Долго-долго слышится этот жалобный крик, пока вдруг начинаешь понимать, что это кричит человек, и просыпаешься.
— Нельзя тебе, братику, пить.
— Та все одно, хоть напьюсь.
— Еще повоюем, Василько! — сказал я, зачерпывая пилоткой воду.
— Повоюю, повоюю, друг, с архангелами повоюю.
Пьет он, как малый ребенок, жалко вытянув губы, поддерживая пилотку обеими руками.
— Добре таки!
Нежно, как туго натянутая струна, звенит над камышами знойный полдень. Похоже — вернулось лето.
Бесконечно плывут по небу снежно-белые, кучевые, почти июльские облака, плывут пухлые, равномерно, равнодушно, как будто нет войны, не лежишь загнанный в камыш на дне челна.
— Друг, — тихо позвал Василько, — от той Синица сказал: «Последняя на свете война». Так?
И, как бы вслушиваясь в свою боль и муку, он сам себе ответил:
— Так!
Не может в смертной тоске солдат представить себе, что смерть его напрасна и потом будет все то же.
На пилотку Василька садится мотылек и, сложив крылышки, долго так, удивленно глядит своими глазами-бусинками.
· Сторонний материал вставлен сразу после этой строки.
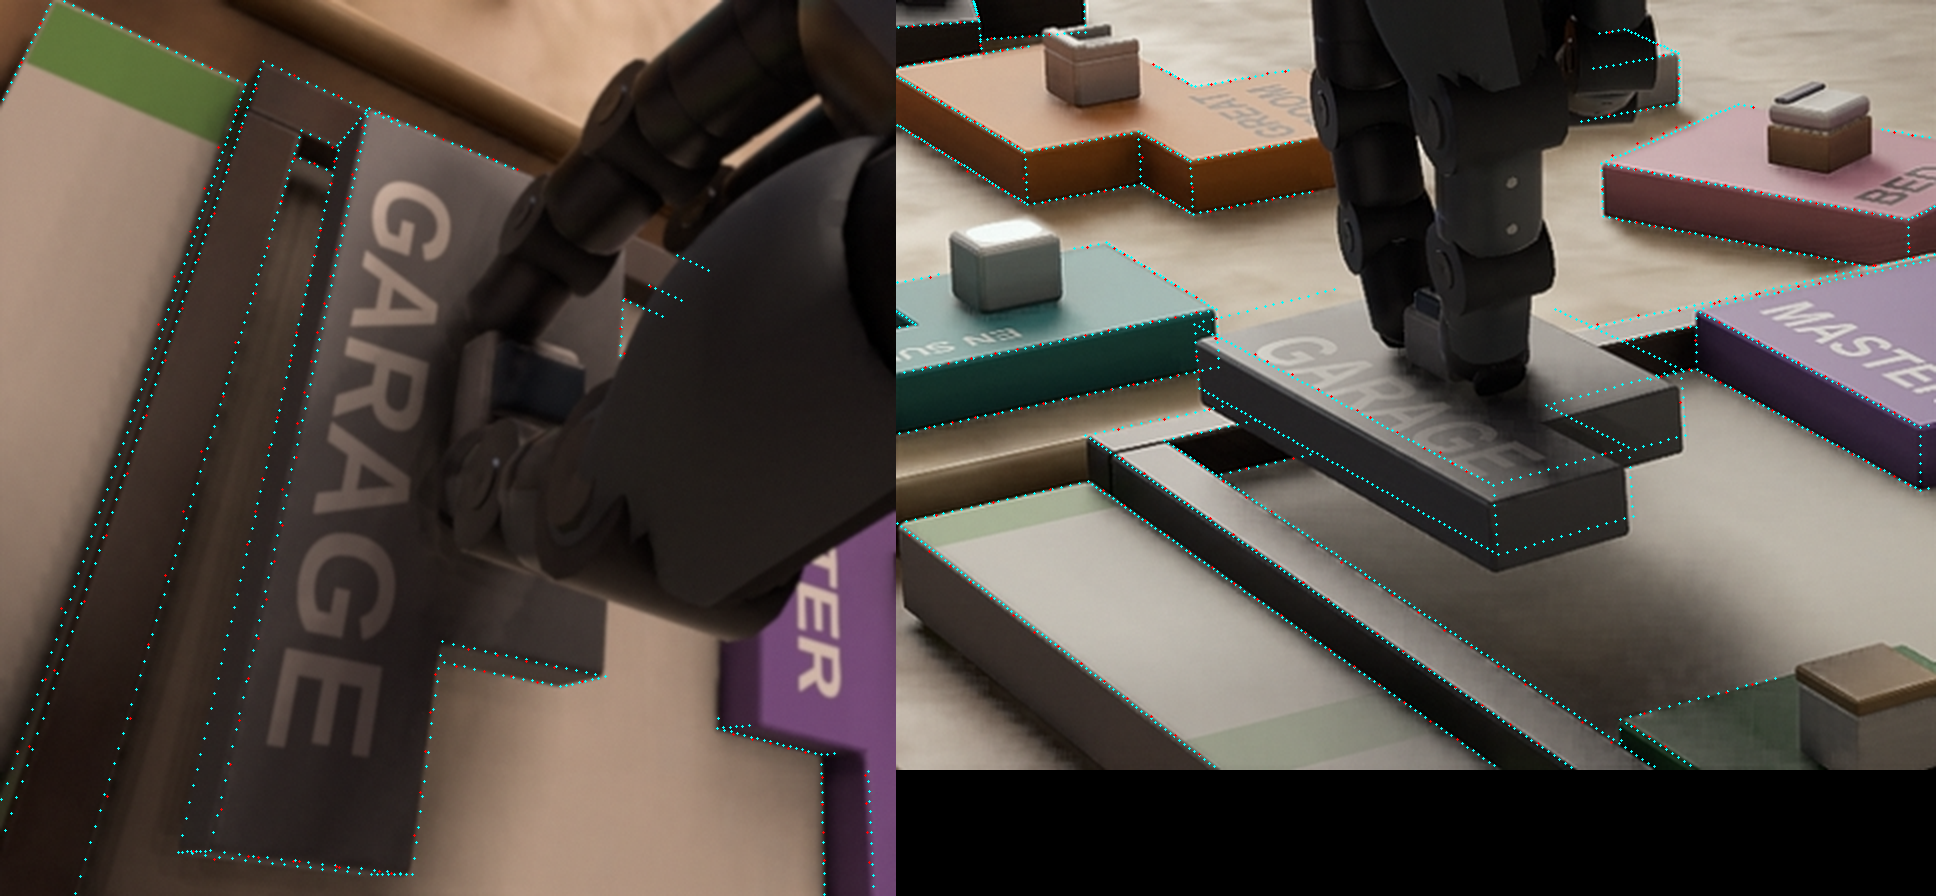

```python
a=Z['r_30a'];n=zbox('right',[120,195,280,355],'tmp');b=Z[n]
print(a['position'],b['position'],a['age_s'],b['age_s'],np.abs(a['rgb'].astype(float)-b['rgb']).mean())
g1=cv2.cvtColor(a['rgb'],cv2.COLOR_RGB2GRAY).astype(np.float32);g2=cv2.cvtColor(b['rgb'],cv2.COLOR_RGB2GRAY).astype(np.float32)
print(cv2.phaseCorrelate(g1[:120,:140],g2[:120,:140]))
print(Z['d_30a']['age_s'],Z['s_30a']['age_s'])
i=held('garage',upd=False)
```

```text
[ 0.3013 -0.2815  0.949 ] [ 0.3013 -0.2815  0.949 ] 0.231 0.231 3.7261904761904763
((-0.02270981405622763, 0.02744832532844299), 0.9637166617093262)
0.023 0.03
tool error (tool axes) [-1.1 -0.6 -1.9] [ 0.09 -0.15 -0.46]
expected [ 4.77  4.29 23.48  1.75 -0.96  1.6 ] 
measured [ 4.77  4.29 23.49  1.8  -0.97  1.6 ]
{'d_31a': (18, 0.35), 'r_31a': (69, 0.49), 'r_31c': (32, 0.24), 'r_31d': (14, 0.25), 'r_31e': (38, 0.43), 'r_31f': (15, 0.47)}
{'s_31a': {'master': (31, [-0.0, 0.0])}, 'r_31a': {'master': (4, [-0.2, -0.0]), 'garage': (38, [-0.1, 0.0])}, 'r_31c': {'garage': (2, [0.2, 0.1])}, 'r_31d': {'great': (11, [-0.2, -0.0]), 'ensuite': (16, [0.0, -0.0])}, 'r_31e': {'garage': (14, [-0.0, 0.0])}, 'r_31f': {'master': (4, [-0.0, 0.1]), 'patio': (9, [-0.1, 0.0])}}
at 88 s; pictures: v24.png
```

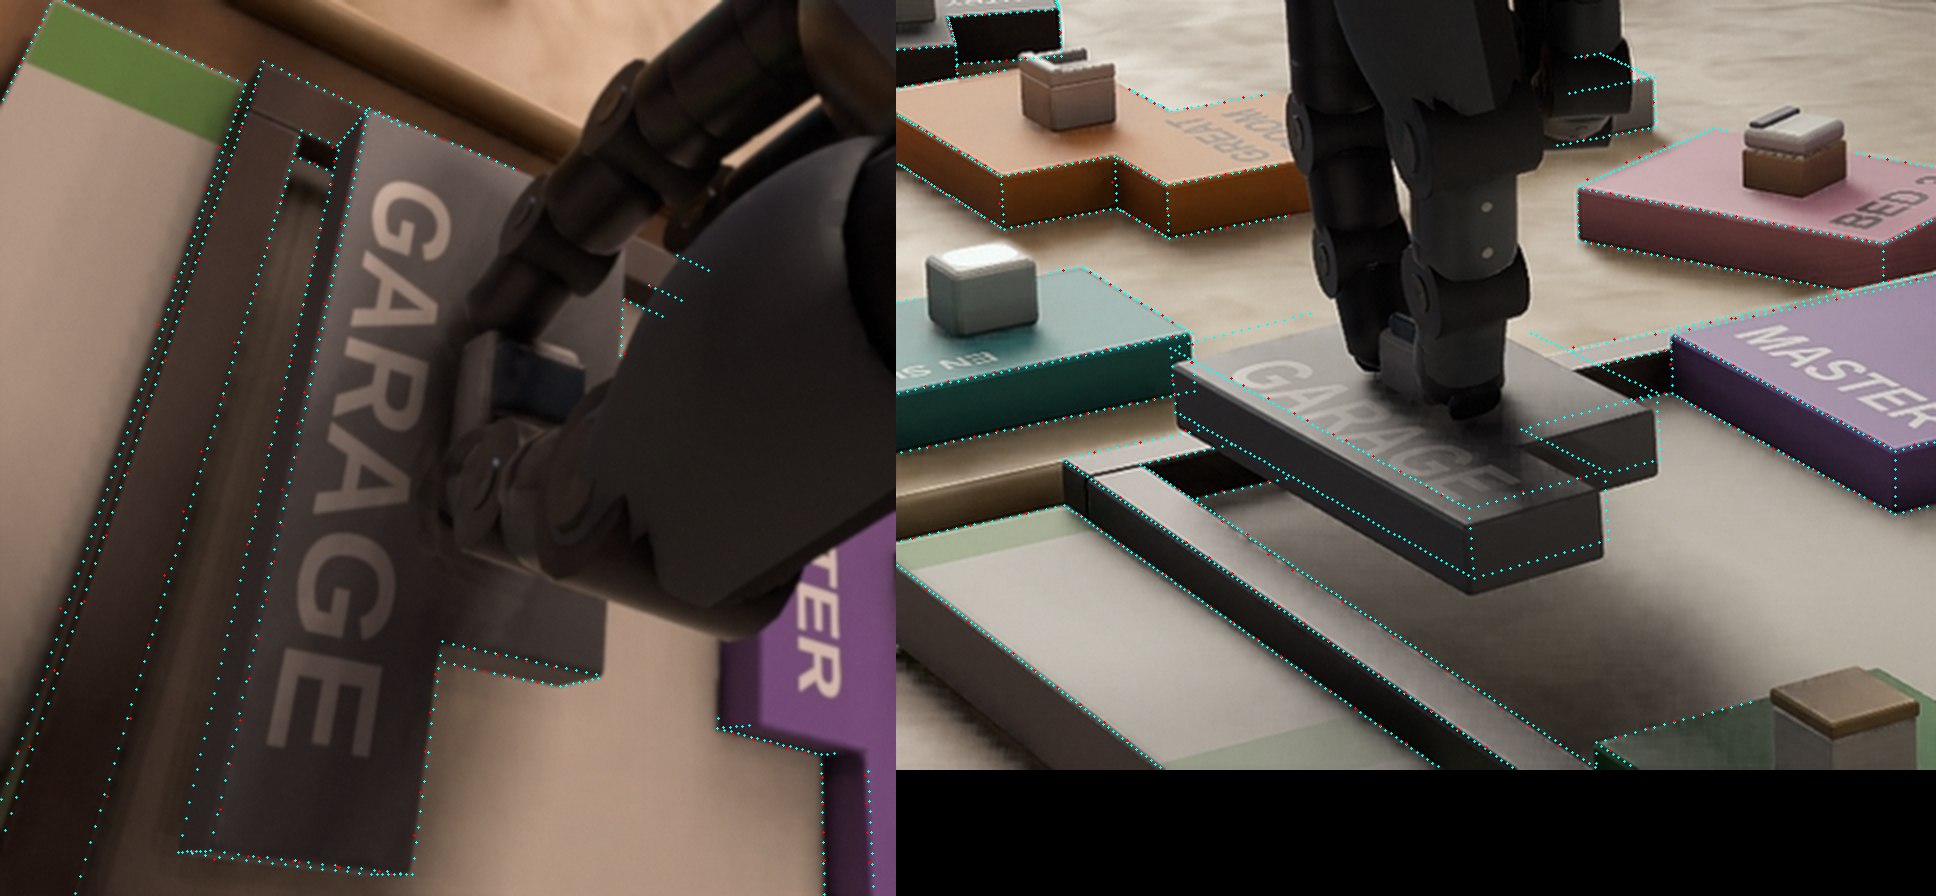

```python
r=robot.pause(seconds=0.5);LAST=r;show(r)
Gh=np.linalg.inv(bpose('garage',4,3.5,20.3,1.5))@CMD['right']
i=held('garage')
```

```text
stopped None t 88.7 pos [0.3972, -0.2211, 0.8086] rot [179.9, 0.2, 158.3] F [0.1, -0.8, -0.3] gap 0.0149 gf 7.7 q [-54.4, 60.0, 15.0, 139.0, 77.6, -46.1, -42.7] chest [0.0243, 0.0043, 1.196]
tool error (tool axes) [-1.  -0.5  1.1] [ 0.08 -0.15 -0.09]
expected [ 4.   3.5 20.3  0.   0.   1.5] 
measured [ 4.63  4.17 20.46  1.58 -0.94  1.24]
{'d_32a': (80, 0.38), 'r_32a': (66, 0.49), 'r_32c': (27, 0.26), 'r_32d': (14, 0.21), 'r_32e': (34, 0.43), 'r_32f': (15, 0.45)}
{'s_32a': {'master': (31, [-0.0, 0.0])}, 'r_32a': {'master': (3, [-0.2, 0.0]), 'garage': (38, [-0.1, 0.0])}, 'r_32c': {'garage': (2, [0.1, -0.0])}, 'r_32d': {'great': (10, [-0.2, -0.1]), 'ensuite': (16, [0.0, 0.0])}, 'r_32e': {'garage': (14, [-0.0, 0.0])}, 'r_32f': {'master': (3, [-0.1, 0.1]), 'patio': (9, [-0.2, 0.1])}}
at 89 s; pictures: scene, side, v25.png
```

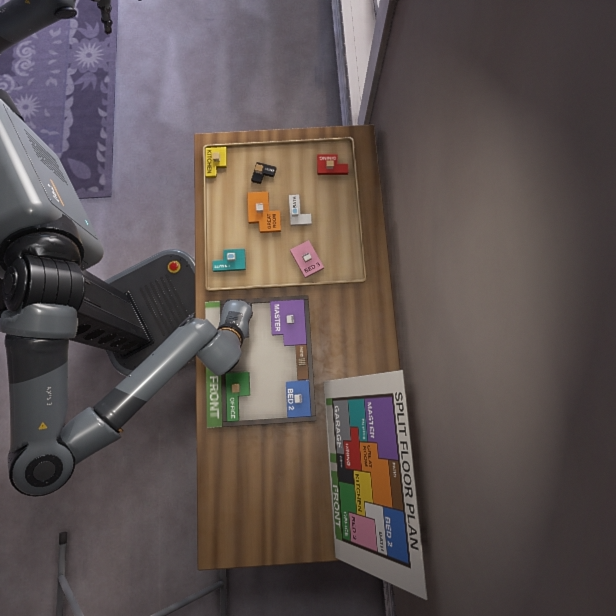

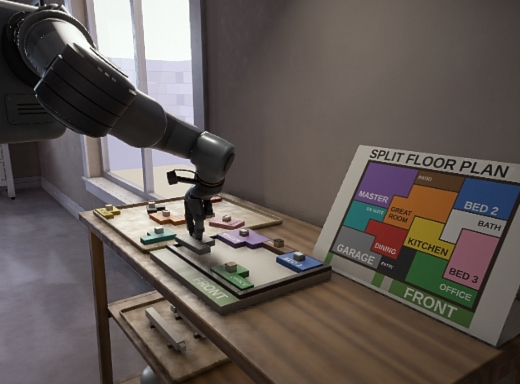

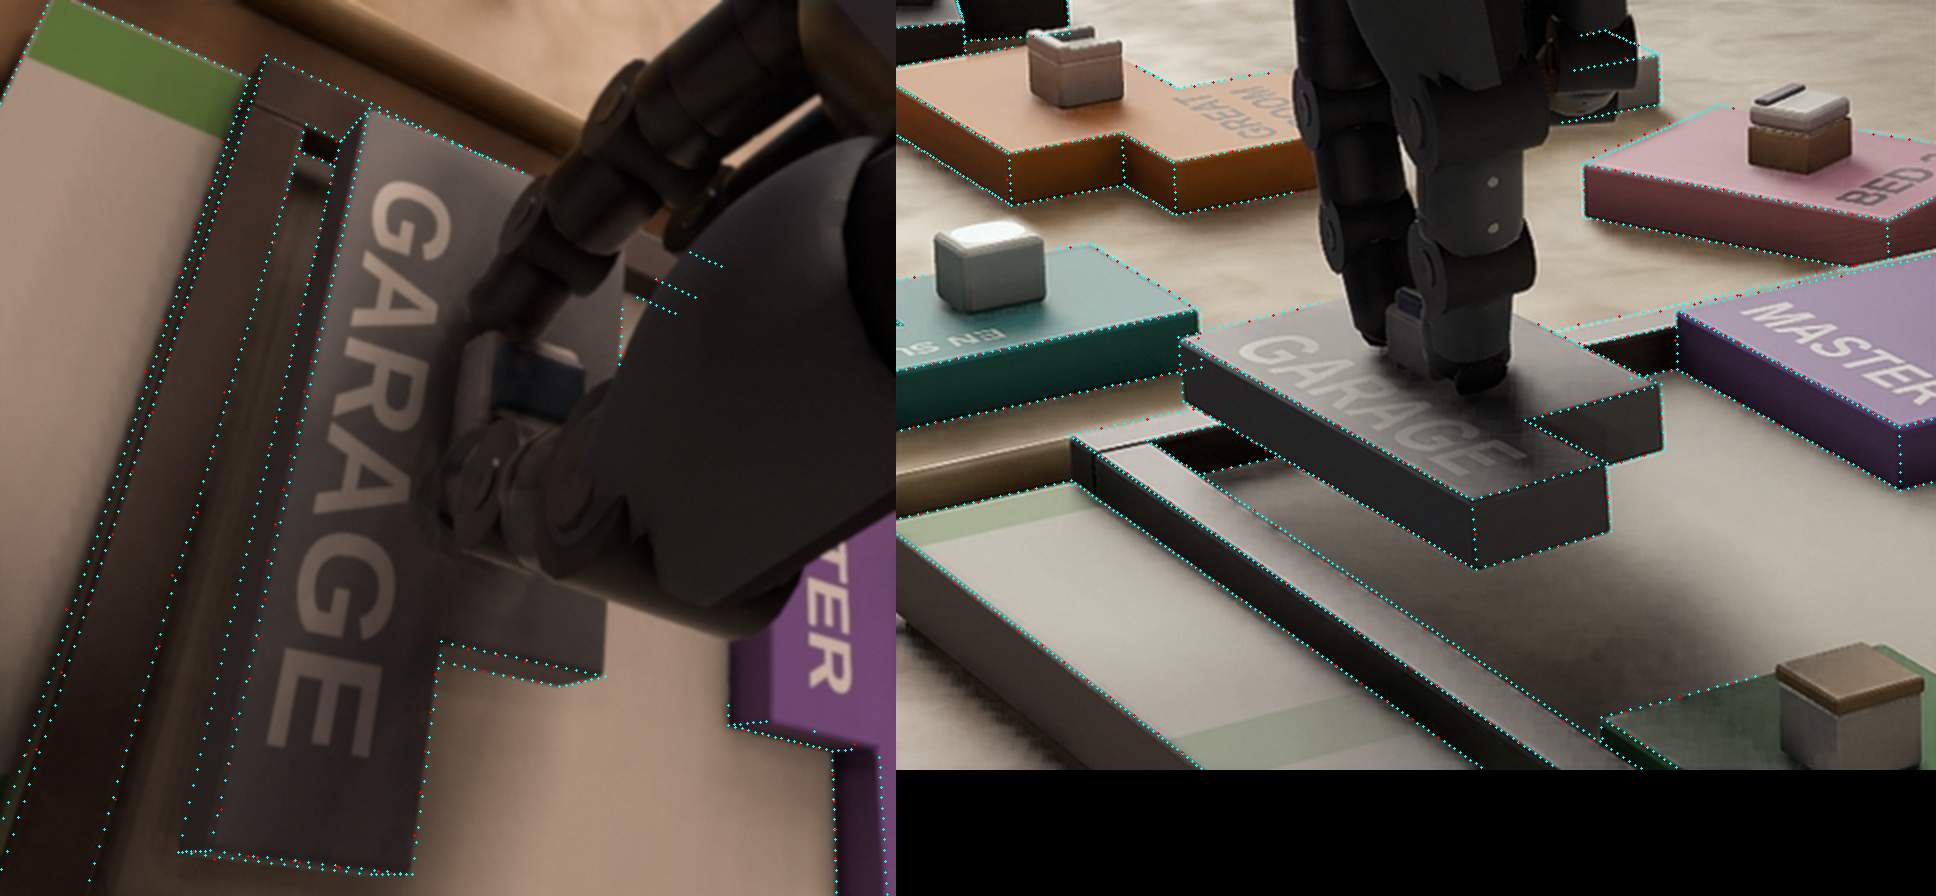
Странными ему кажутся эти люди на дне челна, и никак он не может понять, зачем они лежат так недвижимо. Все мерещится ему подвох, и вот при первом же движении он распахнул крылышки и, сверкая, полетел далеко над золотистым камышом. А челн наш где-то возле самого берега. Слышен крик: «Пфейфер! Гу!», а затем разрыв брошенной в воду противотанковой колотуши, ударяет взрывная волна, чуть не опрокинув челн.
И затем в наступившей тишине — звон ведра, сопенье Пфейфера, собирающего в камышах оглушенную рыбу.
Лежим, прислушиваемся. Тихо колышется, шуршит, убаюкивая, камыш. Который сейчас час?
Прогудел шмель.
— Торопится на базу! — сказал Василько.
Солнце уже на закате, вокруг, как штыки утонувших солдат, пустынный сверкает камыш. Во множестве летят капустницы. Праздник у них какой или что?
На зеленом, заросшем лозняком острове вспыхнула стрельба.
Совсем близко от нас из камышей ясно донесся голос: «Сережа, сюда!» — и вслед за этим бурный, прикрывающий стук ППД.